E5 vs E10 Petrol: What's the Difference?
In September 2021, the standard grade of petrol sold across Great Britain changed from E5 to E10 (Northern Ireland followed in 2022). If you drive a petrol car, the pump you almost certainly use today is labelled E10, while the more expensive "super unleaded" pump next to it is still E5. Here's what those labels mean, why the change happened, and what it means for your car and your fuel bill.
What do E5 and E10 actually mean?
The "E" number tells you the maximum percentage of renewable ethanol blended into the petrol. E10 contains up to 10% bioethanol; E5 contains up to 5%. The rest is conventional unleaded petrol, and both grades must meet the same British standard for petrol, BS EN 228. In the UK, E10 is sold as standard unleaded (95 octane), while E5 is now sold as super unleaded with a higher octane rating of 97 or above.
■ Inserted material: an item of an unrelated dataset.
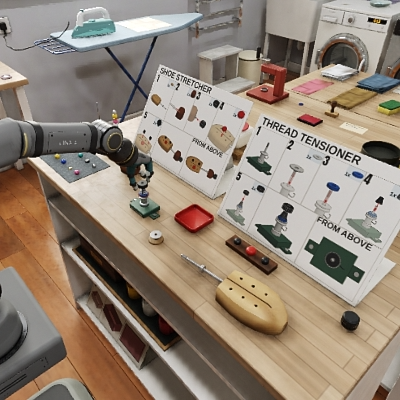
The switch to E10 was an emissions policy, not a performance one. Bioethanol is made from crops and plant material, so blending more of it into petrol reduces the net carbon dioxide emissions of every litre burned. The government estimated the change would cut transport CO2 emissions by a meaningful amount each year — roughly equivalent to taking hundreds of thousands of cars off the road.
Which cars can use E10?
The good news is that the vast majority of petrol vehicles on UK roads are fully compatible with E10. As a rule of thumb, virtually all petrol cars built from 2011 onwards are approved for it, and many models from well before then are too.
However, some vehicles should stick with E5. These include certain petrol cars from before 2011, some older mopeds and motorcycles (particularly those with small engines), and most classic and cherished vehicles. Ethanol attracts water and can degrade older rubber seals, hoses, gaskets and some metals and plastics used in historic fuel systems, so long-term use of E10 in an incompatible vehicle risks damage. If you're in any doubt, use the official E10 vehicle checker on GOV.UK or consult your handbook — don't guess.
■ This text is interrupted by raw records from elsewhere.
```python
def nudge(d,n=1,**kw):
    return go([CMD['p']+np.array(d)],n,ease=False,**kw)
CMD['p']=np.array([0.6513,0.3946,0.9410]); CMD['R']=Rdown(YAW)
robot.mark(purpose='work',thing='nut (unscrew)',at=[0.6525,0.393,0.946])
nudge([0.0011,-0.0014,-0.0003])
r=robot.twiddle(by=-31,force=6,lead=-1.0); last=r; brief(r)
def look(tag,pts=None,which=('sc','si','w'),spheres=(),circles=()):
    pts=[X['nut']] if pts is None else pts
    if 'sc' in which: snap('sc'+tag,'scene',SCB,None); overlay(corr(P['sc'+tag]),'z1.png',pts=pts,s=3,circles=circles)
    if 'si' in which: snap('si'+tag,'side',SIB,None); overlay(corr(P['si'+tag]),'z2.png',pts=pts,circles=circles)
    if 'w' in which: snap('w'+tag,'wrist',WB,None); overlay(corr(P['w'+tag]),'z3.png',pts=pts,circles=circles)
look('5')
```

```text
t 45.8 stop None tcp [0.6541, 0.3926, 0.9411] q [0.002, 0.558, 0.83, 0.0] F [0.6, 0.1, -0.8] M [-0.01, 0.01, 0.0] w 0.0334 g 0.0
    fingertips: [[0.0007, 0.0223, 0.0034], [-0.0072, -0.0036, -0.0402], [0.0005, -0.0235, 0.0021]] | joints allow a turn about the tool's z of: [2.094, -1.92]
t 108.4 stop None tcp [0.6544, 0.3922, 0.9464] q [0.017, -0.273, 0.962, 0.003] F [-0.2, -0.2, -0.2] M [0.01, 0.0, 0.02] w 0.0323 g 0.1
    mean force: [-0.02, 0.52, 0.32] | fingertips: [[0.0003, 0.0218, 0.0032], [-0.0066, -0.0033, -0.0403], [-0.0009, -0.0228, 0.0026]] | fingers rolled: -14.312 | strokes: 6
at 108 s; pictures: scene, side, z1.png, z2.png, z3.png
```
If you do accidentally fill an incompatible car with E10 once, the general advice is not to panic: it's not like putting petrol in a diesel, and you shouldn't need the tank drained. Simply fill up with E5 next time and avoid repeating the mistake.
Does E10 affect fuel economy?
Slightly, yes. Ethanol contains less energy per litre than petrol, so a tank of E10 takes you marginally less far than the same tank of E5. The government's own estimate put the reduction in fuel economy at around 1% — small enough that day-to-day variation in traffic, weather and driving style will usually swamp it. It's worth knowing about, but for most drivers it is not a reason to pay the significantly higher per-litre price of E5.
What matters far more to your annual fuel bill is what you pay per litre in the first place. The gap between the cheapest and most expensive E10 in a single town is often larger than any economy difference between grades, so it pays to search for the cheapest stations near you or browse current fuel prices by area before you fill up.
When does E5 still make sense?
E5 super unleaded remains on sale for two groups of drivers. The first is owners of E10-incompatible vehicles — older cars, classics, and some motorcycles — for whom E5 is the safe choice. The second is drivers of high-performance cars whose manufacturers recommend or require 97+ octane fuel; for them, the octane rating is the point, and the lower ethanol content is incidental. We cover that decision in detail in our guide to whether premium fuel is worth it.
Bear in mind that not every forecourt stocks E5 any more — smaller sites in particular may only carry E10 and diesel. If your vehicle needs E5, it's sensible to check before a long journey. Our station directory shows which fuel types each site reports, and if you're travelling, the route planner can help you find suitable stops along the way.
The bottom line
For most drivers in most cars, E10 is the sensible default: it's the standard grade, it's the cheapest, and the roughly 1% economy penalty is trivial next to the price premium of E5. Use E5 if your vehicle isn't E10-compatible or if your manufacturer calls for high-octane fuel — and whichever grade you need, compare prices first, because the difference between forecourts is usually the biggest saving on offer.